脳科学者・茂木健一郎氏が自身のYouTubeチャンネルで「万能感と、努力と、無力感が整っている人はすばらしい」と題した動画を公開し、「人間は万能感を持つことがある」「根拠のない自信とも言えるが、子供の時って何でもできると思いがち」と語り、人生における“万能感”の意義や危うさについて自らの見解を述べた。
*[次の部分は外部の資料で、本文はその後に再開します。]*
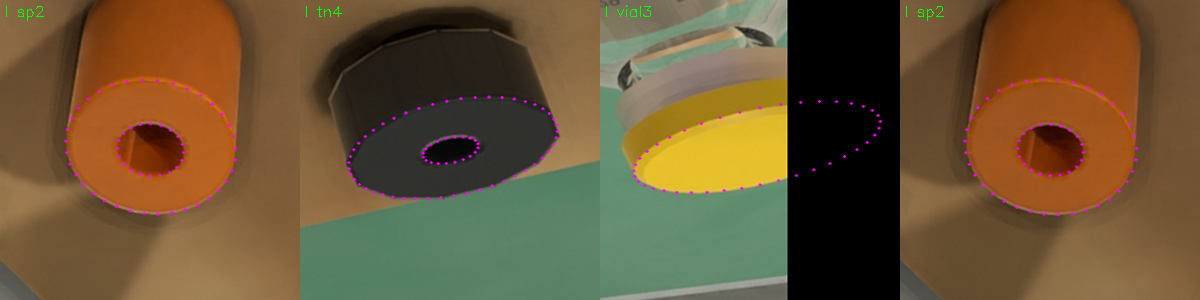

動画冒頭、茂木氏は「時々若者も万能感を持っているやついるよね。何でも俺はできるぞ、みたいな」と分析しつつ、「それを裏付ける努力、本当にやるならやらなくちゃいけない。万能感だけだとダメだよね」と警鐘を鳴らした。「根拠のない自信とそれを裏付ける努力、この2つはよく言っている」と述べ、ただの自信だけでなく“すさまじい努力”の重要性を重ねて強調した。

一方で茂木氏は「もう一個、人生において必要なのが無力感」だと力説。「打ちひしがれた感じ。これは万能感と真逆のようだけど、無力感にとらわれるのはとてもいいこと」だとし、「アイザック・ニュートンやアインシュタイン、ジェームス・ジョイスのような偉人の業績に触れると、自分の無力さを感じる。それは無限に向き合っているということ」と独自の見解を語った。

茂木氏はまとめとして、「僕は万能感と、それを裏付ける努力と、それが無力感。この三つがあったら人生かなりいい感じだと思う。この三つが整っている人は素晴らしい。そうなりたいもんだね」と締めくくった。